A similar story would unfold for London’s “Inner Circle” (the Circle Line today) which was opened in part in 1863 and progressively extended until the circle (more of an ellipse) was joined up in 1884. It was a sub-surface (just beneath the roads) railway line, built by the “cut and cover” method, whereby the steam hauled trains would run within a brick barrel vaulted tunnel, thus breathing in sulphurous smoke fumes was an everyday experience for the passenger. The Inner Circle was then operated by two independent companies – the Metropolitan (“MET”) and the Metropolitan District, whose managements were often at odds with one another. The “MET” was the older of the two companies and was financially in a better position and all logic said that the “District” would in time be absorbed by the “MET”. The merger of the two companies however was scuttled by an American financier named Charles Tyson Yerkes Jr who was prepared to sink American money into the “District” to modernise it.

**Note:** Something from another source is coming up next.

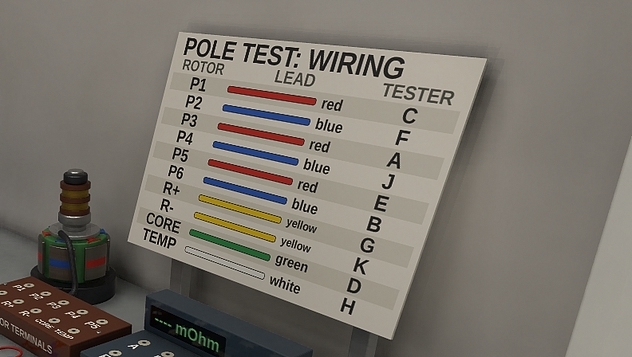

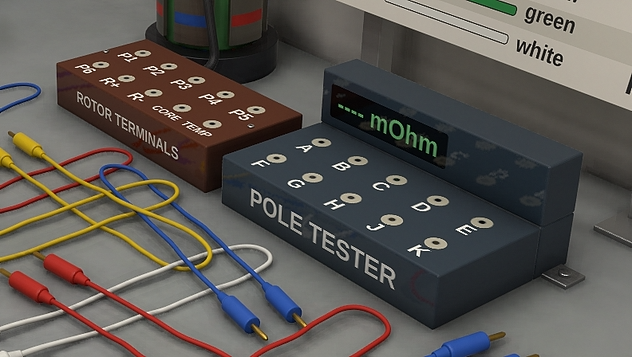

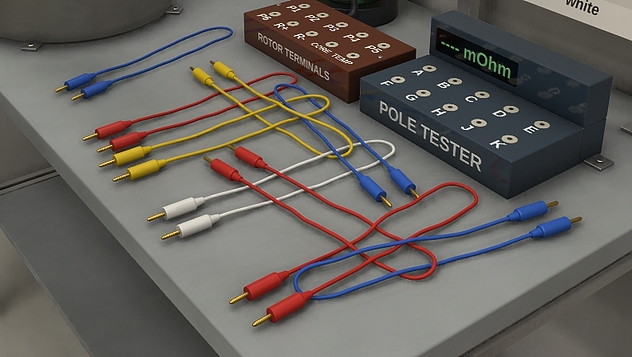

He would also take over the deep level tube lines and thus form the Underground Electric Railways Co. of London (UERL); better known as the “UndergrounD” group. Both the “MET” and the “District” had by 1900 seen the urgent need to electrify the “Inner Circle and the lines that radiated out from it. However, the “District” preferred four-rail DC, whereas the “MET” wanted the Ganz & Co. three-phase AC overhead system as used on the Budapest Metro (of 1896). A spat between the two protagonists ensued which went to arbitration, whereby an independent tribunal rejected the three-phase plan favouring the low voltage DC, as the “well tried and successful system” and thus it became London’s standard. As a National Grid had yet to come into being, the railway companies were perforce to build power stations to provide the current to run the electric trains. The “MET” would build a power station at Neasden, the “District” one at Lots Road, Chelsea and the Great Western Railway (GWR) one at Park Royal to feed the railway line from Paddington to Hammersmith, which it jointly owned with the “MET”.

 

London Underground Railway Map circa 1908

 

Neasden Power Station (London transport in the 1950s)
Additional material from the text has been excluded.